A flurry of first-name-only introductions followed. Their hosts, Phillip and Doug, he’d already met. From their earlier conversation, it was apparent that the two men were a gregarious, long-committed couple. Wea
ring deep tans and matching tennis wear, they passed out firm handshakes followed by tall glasses of a whipped drink. The other two people were also neighbors, but fortyish Clark and Megan had only moved in a year before, and so wouldn’t have anything to add about the murder.
Doug explained the game they’d planned for the evening. “We thought four of us at a time would play drop ball instead of regular tennis.” He explained it was doubles, but court play was limited to the first two squares up close to the net. “The ball has to bounce, so it’s about the soft touch and not brute strength.

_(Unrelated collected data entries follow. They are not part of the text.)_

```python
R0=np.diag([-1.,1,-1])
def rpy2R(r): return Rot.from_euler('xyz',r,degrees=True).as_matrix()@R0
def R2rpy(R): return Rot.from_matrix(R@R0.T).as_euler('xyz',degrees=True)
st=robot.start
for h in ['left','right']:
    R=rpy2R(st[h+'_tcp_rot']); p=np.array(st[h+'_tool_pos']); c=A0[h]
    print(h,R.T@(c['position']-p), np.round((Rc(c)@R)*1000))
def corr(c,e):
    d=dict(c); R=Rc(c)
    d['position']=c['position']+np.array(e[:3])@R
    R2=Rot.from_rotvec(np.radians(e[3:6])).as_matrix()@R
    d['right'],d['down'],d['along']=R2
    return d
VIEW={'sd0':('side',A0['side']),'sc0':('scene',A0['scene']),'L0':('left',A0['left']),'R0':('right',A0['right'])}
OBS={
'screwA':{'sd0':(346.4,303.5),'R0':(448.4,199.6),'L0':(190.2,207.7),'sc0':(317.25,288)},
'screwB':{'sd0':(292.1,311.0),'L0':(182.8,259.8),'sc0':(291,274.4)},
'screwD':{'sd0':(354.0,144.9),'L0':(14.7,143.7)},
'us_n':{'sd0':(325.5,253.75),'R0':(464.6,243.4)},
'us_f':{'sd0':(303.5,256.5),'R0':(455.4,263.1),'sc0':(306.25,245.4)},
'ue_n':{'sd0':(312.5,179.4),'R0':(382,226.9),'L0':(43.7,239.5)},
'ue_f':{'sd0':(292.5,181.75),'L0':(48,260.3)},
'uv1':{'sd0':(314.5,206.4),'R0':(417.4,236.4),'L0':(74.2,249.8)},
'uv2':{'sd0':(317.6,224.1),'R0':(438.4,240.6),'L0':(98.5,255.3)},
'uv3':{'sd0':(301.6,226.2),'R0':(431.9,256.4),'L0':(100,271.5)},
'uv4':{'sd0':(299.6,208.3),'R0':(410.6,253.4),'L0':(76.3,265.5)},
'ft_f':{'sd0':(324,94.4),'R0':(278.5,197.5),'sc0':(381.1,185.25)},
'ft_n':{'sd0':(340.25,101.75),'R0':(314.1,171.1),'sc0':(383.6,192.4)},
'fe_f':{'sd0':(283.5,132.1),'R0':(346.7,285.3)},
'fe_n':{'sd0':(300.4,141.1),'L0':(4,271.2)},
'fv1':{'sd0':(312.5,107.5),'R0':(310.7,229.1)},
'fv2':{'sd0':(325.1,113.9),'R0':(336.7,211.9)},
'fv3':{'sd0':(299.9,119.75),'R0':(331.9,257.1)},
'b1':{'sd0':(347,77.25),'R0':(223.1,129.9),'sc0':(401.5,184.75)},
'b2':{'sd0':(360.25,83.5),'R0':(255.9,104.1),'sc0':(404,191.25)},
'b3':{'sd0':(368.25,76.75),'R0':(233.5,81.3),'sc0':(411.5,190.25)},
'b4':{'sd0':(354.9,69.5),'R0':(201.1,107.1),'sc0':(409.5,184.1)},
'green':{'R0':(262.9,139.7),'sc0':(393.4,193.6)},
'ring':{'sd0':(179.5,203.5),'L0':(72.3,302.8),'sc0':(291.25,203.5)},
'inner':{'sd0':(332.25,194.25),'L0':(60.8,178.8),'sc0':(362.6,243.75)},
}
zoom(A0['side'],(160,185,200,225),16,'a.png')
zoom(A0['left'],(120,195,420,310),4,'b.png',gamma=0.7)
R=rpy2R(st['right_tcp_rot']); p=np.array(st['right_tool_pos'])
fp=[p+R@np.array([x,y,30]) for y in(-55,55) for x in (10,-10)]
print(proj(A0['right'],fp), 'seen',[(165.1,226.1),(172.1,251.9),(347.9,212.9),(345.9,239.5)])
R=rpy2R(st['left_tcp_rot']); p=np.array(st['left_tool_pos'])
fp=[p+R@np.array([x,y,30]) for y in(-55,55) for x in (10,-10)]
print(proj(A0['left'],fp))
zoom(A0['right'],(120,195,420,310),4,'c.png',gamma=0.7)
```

Whoever loses the fifth point will rotate out and one of the waiting players will rotate in. Those that are waiting have bar duty.”
Téa’s hand went up. “I’m good with ice trays. I can be permanent bartender.”
Excellent, Johnny thought. Up on the terrace she’d be out of sight. Off his mind.
“Nonsense,” Doug replied. “Johnny didn’t bring a beautiful woman all the way here to keep her in a corner.”
Yes, Johnny did. Or at least he thought it was the smarter place for her. For him. But he grinned at her. “Don’t tell me you don’t have a soft touch, Contessa.”
Which meant they were partners for the first round. They were facing off against Doug and Phillip, though, just the people he wanted to pump for info. He considered how to bring up the subject as they moved into position. Téa walked past him and his head automatically turned, a hound dog following the scent. God, she had a primo ass.
She glanced over her shoulder. “What?”
He’d lost his train of thought again. “I—” Damn it! He was supposed to be planning how to bring up Giovanni. Then he closed his eyes. Double damn it. With Téa six feet to his left, how the hell could he get away with a casual inquiry of a decades-old murder? He’d already told her it didn’t bother him.
“I’ll serve,” Phillip called out.
Johnny took his racket in a firm grip. No problem, he told himself. It was more than fifty-fifty that they’d bump Téa out at the fifth point, leaving her on ice-cube watch.